Em estudo recente, pesquisadores do Instituto Holandês de Neurociência investigaram em detalhes o que acontece com as células de defesa do cérebro quando elas entram em contato contínuo com grandes quantidades de mielina destruída – depositphotos.com / katerynakon
Em estudo recente, pesquisadores do Instituto Holandês de Neurociência investigaram em detalhes o que acontece com as células de defesa do cérebro quando elas entram em contato contínuo com grandes quantidades de mielina destruída – depositphotos.com / katerynakon
Foto: Giro 10

Qual é a importância científica dessa descoberta para o tratamento da esclerose múltipla?

A maioria dos tratamentos atuais para esclerose múltipla tem como foco principal reduzir surtos e controlar a atividade do sistema imunológico no sangue e no líquido que circula ao redor do cérebro. Essas terapias, em geral, são eficazes para diminuir o número de crises inflamatórias visíveis em exames. No entanto, muitas pessoas continuam apresentando progressão silenciosa da incapacidade, mesmo com a doença aparentemente controlada nos marcadores tradicionais.
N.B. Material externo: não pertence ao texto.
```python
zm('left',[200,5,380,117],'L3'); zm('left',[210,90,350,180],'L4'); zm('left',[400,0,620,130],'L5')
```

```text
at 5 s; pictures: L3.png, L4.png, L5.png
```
A descoberta do papel das células espumosas e da sobrecarga de gordura dentro da microglia e dos macrófagos oferece uma nova peça para esse quebra-cabeça. Em vez de olhar apenas para o ataque inicial à mielina, os cientistas passam a observar também o que acontece depois, no interior das próprias células de defesa do sistema nervoso. Esse ponto abre várias possibilidades de pesquisa:

  • Novos alvos terapêuticos: desenvolvimento de medicamentos que ajudem essas células a lidar melhor com o excesso de gordura, evitando que se transformem em células espumosas ou reduzindo a produção de substâncias inflamatórias quando já estão sobrecarregadas.
  • Estratégias de limpeza de lipídios: estudos sobre formas de facilitar a eliminação ou o reaproveitamento seguro da gordura da mielina destruída, reduzindo o acúmulo prejudicial dentro das células.
  • Marcadores de gravidade: identificação de substâncias no sangue, no líquor ou em exames de imagem que indiquem a presença de células espumosas ou de falha metabólica, ajudando a prever quais pacientes têm maior risco de progressão rápida.
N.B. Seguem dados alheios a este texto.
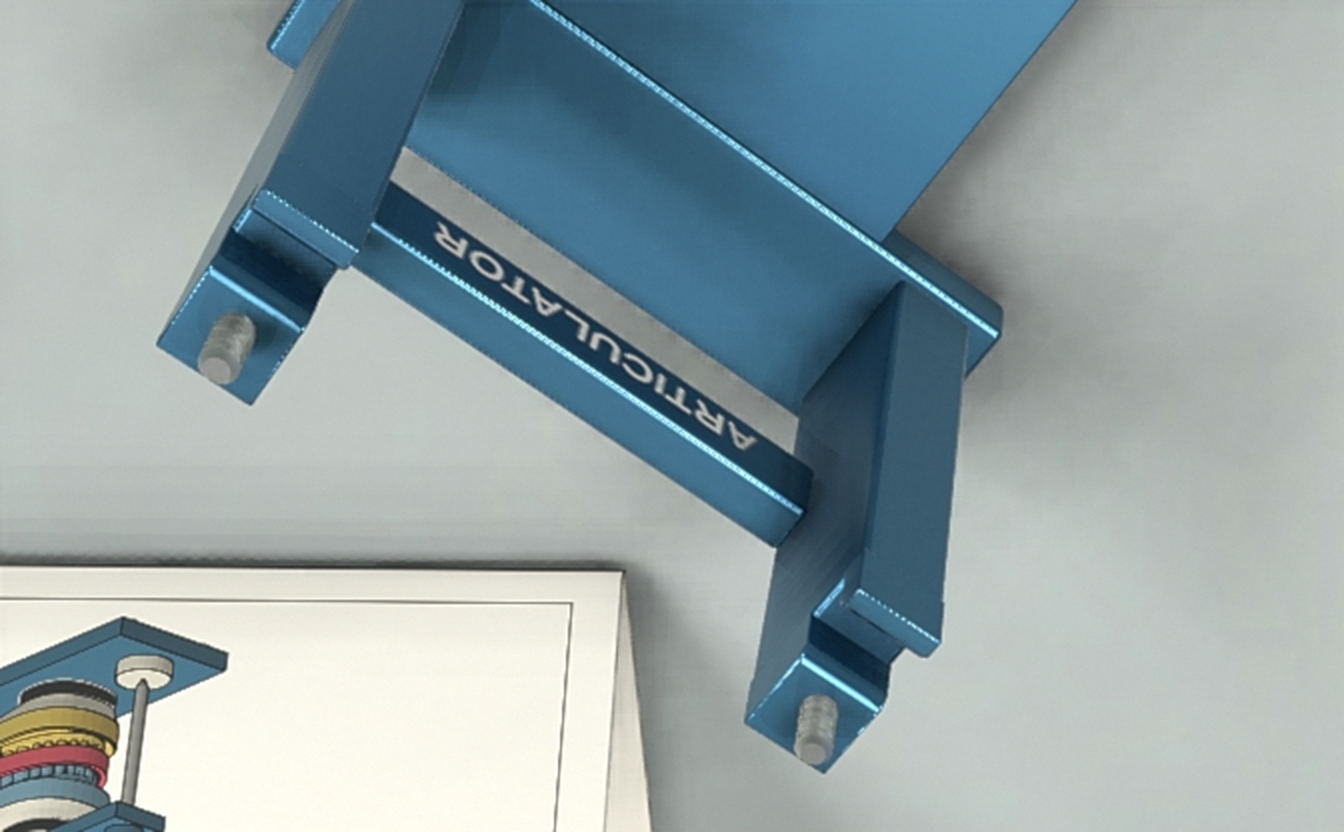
Ao trazer luz para esses mecanismos internos das células de defesa do cérebro, o trabalho do Instituto Holandês de Neurociência amplia a compreensão da esclerose múltipla como uma doença que não envolve apenas surtos visíveis, mas também processos inflamatórios e metabólicos crônicos, muitas vezes silenciosos. Esse conhecimento pode orientar, nos próximos anos, o desenho de tratamentos combinados, que atuem tanto na redução dos ataques autoimunes quanto na modulação da resposta das microglias e dos macrófagos.

Os resultados não representam uma cura imediata para a esclerose múltipla, nem alteram de forma instantânea as opções terapêuticas disponíveis. No entanto, indicam um caminho promissor para entender por que a doença progride de forma tão diferente entre as pessoas e como interferir nesse percurso. Ao revelar como o excesso de gordura da mielina danificada pode transformar células protetoras em fontes de inflamação, a pesquisa ajuda a construir uma base mais sólida para o desenvolvimento de terapias futuras voltadas não apenas para evitar novos surtos, mas também para desacelerar a marcha silenciosa da doença ao longo do tempo.